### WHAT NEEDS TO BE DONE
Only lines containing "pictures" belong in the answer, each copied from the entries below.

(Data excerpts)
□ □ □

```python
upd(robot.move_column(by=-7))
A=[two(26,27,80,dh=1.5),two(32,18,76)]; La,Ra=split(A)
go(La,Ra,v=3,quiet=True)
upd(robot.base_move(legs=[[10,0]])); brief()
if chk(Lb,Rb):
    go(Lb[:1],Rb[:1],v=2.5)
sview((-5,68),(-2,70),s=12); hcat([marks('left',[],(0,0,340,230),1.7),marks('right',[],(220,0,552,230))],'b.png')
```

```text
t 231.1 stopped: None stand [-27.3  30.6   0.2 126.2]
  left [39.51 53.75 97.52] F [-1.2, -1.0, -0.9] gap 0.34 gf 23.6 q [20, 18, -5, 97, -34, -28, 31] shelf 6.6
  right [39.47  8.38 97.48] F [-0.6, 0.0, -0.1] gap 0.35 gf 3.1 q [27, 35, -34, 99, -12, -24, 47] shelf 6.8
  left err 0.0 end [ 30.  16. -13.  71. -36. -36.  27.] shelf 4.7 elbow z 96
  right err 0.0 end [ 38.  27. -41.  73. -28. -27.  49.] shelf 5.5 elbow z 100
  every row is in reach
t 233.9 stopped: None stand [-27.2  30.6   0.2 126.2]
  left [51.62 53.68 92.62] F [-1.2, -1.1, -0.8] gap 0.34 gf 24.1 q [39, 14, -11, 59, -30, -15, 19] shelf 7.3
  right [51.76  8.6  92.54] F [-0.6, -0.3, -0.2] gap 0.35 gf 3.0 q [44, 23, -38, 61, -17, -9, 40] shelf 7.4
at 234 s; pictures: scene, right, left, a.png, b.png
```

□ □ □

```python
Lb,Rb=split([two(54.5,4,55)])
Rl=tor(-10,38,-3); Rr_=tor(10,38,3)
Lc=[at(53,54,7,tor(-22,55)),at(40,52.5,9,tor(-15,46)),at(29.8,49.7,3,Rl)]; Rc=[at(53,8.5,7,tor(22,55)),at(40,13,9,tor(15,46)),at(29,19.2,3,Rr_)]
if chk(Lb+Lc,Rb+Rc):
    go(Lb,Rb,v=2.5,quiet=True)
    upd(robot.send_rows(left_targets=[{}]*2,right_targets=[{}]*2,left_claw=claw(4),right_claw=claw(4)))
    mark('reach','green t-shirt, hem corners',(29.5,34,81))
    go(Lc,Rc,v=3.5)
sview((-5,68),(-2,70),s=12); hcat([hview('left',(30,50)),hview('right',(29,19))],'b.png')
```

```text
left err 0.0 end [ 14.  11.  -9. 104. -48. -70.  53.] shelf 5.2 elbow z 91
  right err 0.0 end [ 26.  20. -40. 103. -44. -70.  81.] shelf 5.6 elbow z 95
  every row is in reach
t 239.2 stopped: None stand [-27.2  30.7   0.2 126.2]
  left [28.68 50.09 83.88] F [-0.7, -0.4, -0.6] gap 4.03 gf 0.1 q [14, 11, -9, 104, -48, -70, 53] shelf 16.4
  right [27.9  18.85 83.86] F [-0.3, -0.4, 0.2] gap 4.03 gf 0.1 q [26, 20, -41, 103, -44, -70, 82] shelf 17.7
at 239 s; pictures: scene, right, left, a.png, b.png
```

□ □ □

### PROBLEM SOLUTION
at 234 s; pictures: scene, right, left, a.png, b.png
at 239 s; pictures: scene, right, left, a.png, b.png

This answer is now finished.